La référence en hépatite C au Québec depuis 2003

La moitié des toxicomanes intraveineux sont infectés par le VHC ou le VHB et la prévalence des hépatites s’élève à 70 % dans certains pays. Pour enrayer ces contaminations, l’OMS propose 4 types d’action.

Genève, Suisse — L’Organisation Mondiale de la Santé (OMS) a publié sur son site de nouvelles recommandations nationales destinées aux pays où il existe un risque important de propagation de l’infection par le VHB ou le VHC dans la population des toxicomanes.

La prévalence des hépatites est estimée à 50 % chez les personnes qui s’injectent des drogues et dans 12 pays, elle pourrait monter jusqu’à 70 %. C’est dans la Fédération de Russie, que la proportion de toxicomanes infectés est la plus importante (73 %), suivi de près par les Etats-Unis (72 %) et la Chine (67 %).

Dans le monde, 240 millions de personnes seraient infectées par le VHB, 170 par le VHC et 34 millions vivraient avec le VIH, selon les données 2011 de l’OMS. Parmi eux, 1,2 millions de personnes VHB positives et 10 millions de VHC seraient toxicomanes pour un nombre total de toxicomanes de 16 millions dans le monde selon l’OMS.

L’OMS recommande la mise en place de 4 types d’actions:

  • Proposer aux toxicomanes qui s’injectent de la drogue un protocole de vaccination accéléré contre le VHB. Cette procédure consiste à injecter à trois semaines d’intervalle, deux doses vaccinales. Dans le calendrier vaccinal habituel, le délai est de 6 mois entre les deux injections.
  • Inciter les utilisateurs de drogue à vérifier leur statut vaccinal et leur proposer des injections de rappel si nécessaire.
  • Mettre en place des programmes d’échanges de seringues et d’aiguilles et choisissant préférentiellement des modèles de seringues dans lesquels l’espace-mort (qui contient de l’air et peut abriter des virus en cas d’échanges de matériel) est le plus réduit possible.
  • Mettre en place des programmes de « prévention par les pairs » dans lesquels des toxicomanes volontaires sont sensibilisés aux risques infectieux et ont pour mission d’informer leurs pairs. L’OMS recommande que ces mesures soient appliquées par phases et que les choix soient fondés sur les ressources financières mobilisables.

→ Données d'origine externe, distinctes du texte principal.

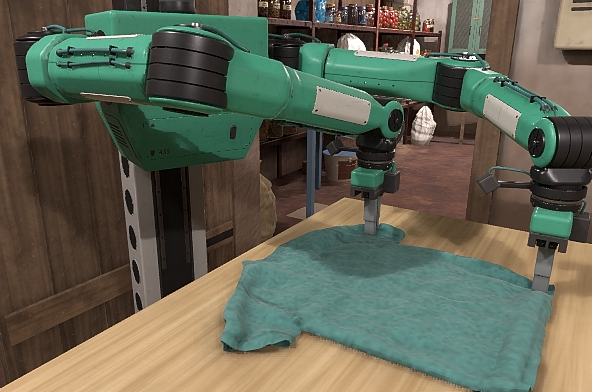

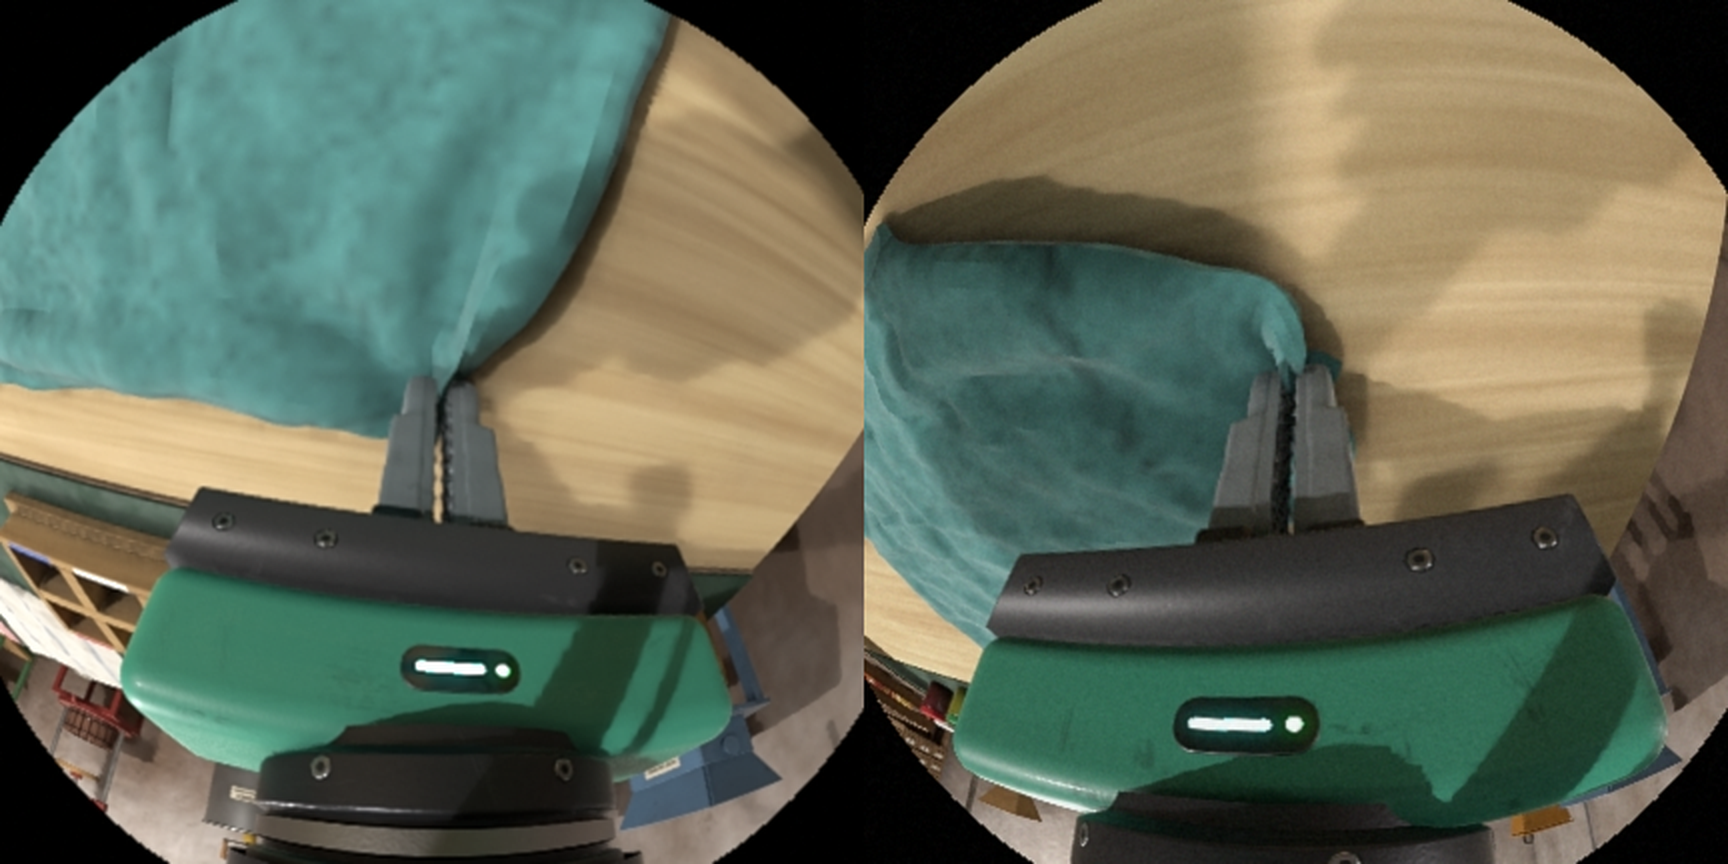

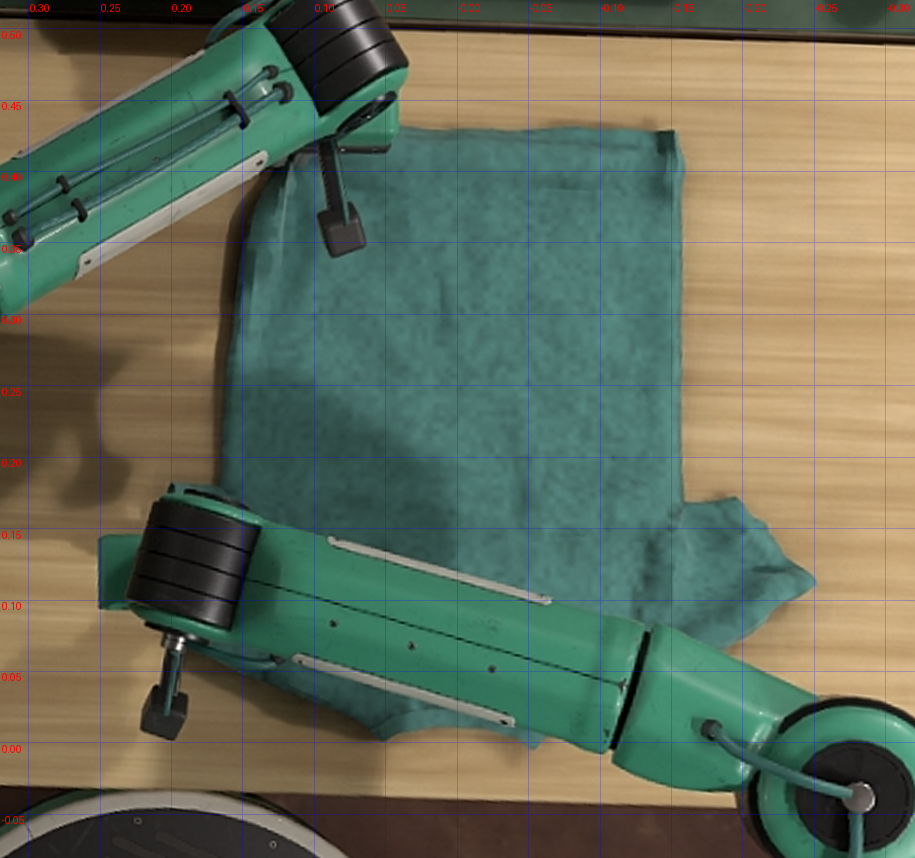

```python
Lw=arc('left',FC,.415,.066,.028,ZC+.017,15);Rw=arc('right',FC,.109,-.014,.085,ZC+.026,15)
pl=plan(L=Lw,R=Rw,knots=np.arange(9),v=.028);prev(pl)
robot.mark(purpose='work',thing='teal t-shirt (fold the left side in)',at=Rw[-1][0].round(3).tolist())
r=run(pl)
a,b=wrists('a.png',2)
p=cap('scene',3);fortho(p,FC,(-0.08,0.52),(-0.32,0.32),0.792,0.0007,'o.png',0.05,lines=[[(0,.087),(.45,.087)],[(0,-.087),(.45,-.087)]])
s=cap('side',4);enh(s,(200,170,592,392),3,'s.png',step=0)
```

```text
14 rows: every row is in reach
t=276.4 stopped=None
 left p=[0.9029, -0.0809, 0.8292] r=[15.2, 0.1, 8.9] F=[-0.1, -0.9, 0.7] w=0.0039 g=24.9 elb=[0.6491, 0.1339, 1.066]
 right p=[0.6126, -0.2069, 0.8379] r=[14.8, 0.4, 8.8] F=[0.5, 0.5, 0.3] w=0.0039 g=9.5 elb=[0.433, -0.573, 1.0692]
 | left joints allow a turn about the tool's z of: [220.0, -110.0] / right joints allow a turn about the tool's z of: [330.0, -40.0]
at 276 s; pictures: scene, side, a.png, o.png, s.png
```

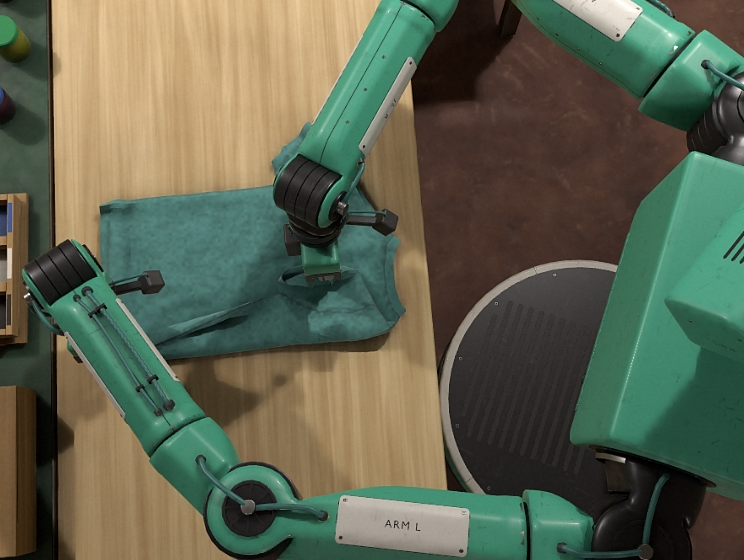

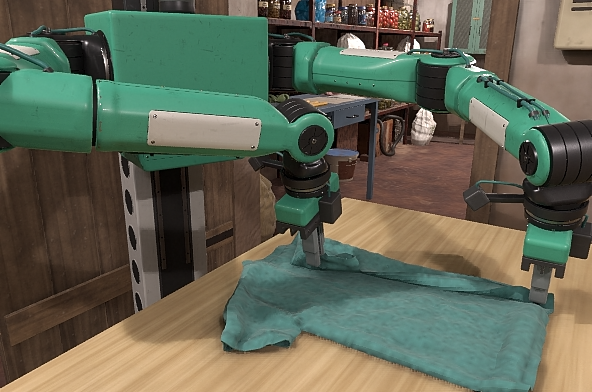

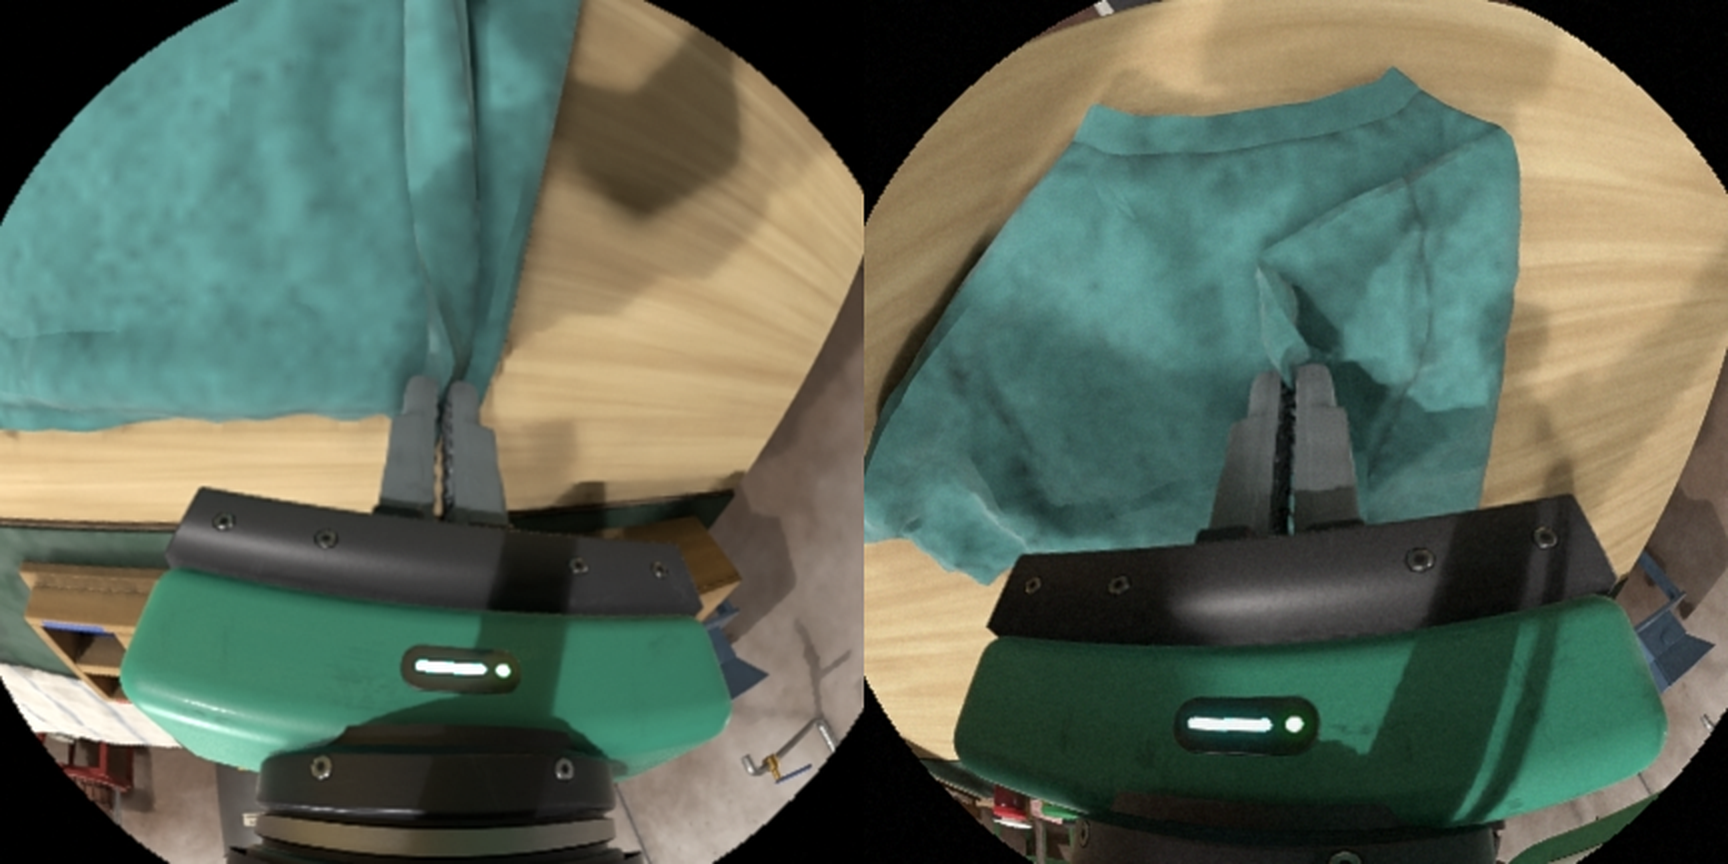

L’organisation souligne que ces recommandations n’ont pas pour but de mettre en place des interventions psychologiques ou comportementales car aucune donnée expérimentale ne permet de confirmer le bien-fondé de ces approches en matière de prévention du risque infectieux.

Un parallèle avec les mesures préventives contre le VIH Les nouvelles recommandations sont assez proches de celles qui ont été adoptées pour la prévention du VIH chez les toxicomanes, la vaccination mise à part, bien sûr. Pour le Dr Golttfried Himschall (OMS), dans un communiqué de presse, « les mesures de prévention contre les maladies transmises par le sang sont bien connues et il est logique qu’en termes d’hépatites les recommandations soient assez proches de propositions adoptées pour le VIH.

En outre, chez les toxicomanes utilisant la voie sanguine, on peut établir un parallèle entre ces deux risques infectieux, leur prévention et même leur traitement ». Le partage de seringue est la principale cause de transmission d’agents infectieux chez les drogués. En dépit de recommandations de l’OMS, les programmes d’échanges de seringues et d’aiguilles sont encore insatisfaisants dans de nombreux pays. La vaccination contre l’hépatite B est par ailleurs efficace, bien tolérée et peu couteuse.

Pourtant, la couverture vaccinale reste très insuffisante pour les toxicomanes dans le monde. « Dans les pays où des mesures de prévention spécifiques destinées aux usagers de drogue par voie intra-veineuse ont été mises en place, le taux d’infection par le VIH dans cette population a nettement baissé. Il semble donc raisonnable de penser qu’un effet similaire pourrait être obtenu pour le VHB et le VHC », explique le Dr Ying-Lu (OMS) dans un communiqué de presse.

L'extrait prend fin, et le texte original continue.